Based on the given scenario, Allianz Financial Services (AFS) is looking for a distributed processing framework and programming model to handle their big data analytics requirements using Amazon EMR clusters. The EMR cluster should support machine learning, stream processing, or graph analytics capabilities, and the data sources include S3, SQL databases, MongoDB, Redis, RDS, and other file systems.

Apache Spark is the best fit for AFS's requirements as it provides distributed processing capabilities for big data analytics. Apache Spark is an open-source distributed computing system that provides a programming model and framework for processing large-scale data sets.

Here are some of the reasons why Apache Spark is the right fit for AFS's requirements:

  1. Machine Learning: Apache Spark has a machine learning library called MLlib that provides distributed algorithms for machine learning tasks. The library includes tools for classification, regression, clustering, and collaborative filtering.

  2. Stream Processing: Apache Spark Streaming provides a programming model for processing real-time data streams. It supports various input sources, including Kafka, Flume, and Twitter, and output sources such as HDFS and databases.

  3. Graph Analytics: Apache Spark GraphX provides a distributed graph processing framework for large-scale graph analytics. It supports various graph algorithms such as PageRank, Connected Components, and Triangle Counting.

  4. Compatibility with Data Sources: Apache Spark has connectors to various data sources, including S3, SQL databases, MongoDB, Redis, RDS, and other file systems. This means that AFS can leverage Apache Spark to analyze data from all their data sources.

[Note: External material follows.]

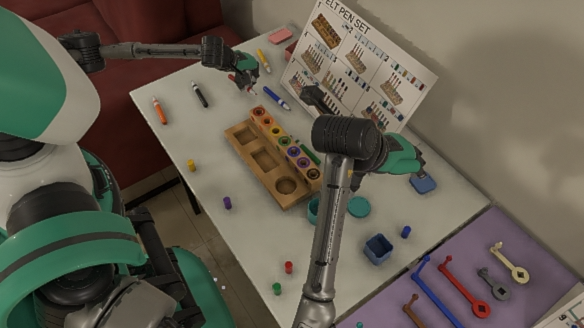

In contrast, Apache Hive is a data warehousing and SQL querying tool built on top of Hadoop. It is primarily used for batch processing and is not suitable for real-time data processing or machine learning tasks. Apache HBase is a NoSQL database that provides real-time read and write access to large-scale data. It is suitable for real-time data processing and serving, but it does not provide machine learning or graph analytics capabilities. Apache HCatalog is a metadata management tool for Hadoop that provides a unified interface to access data stored in different formats. It is not a distributed processing framework and does not provide machine learning or stream processing capabilities.

Therefore, based on the requirements specified in the scenario, Apache Spark is the best option to fulfill AFS's big data analytics requirements on Amazon EMR clusters.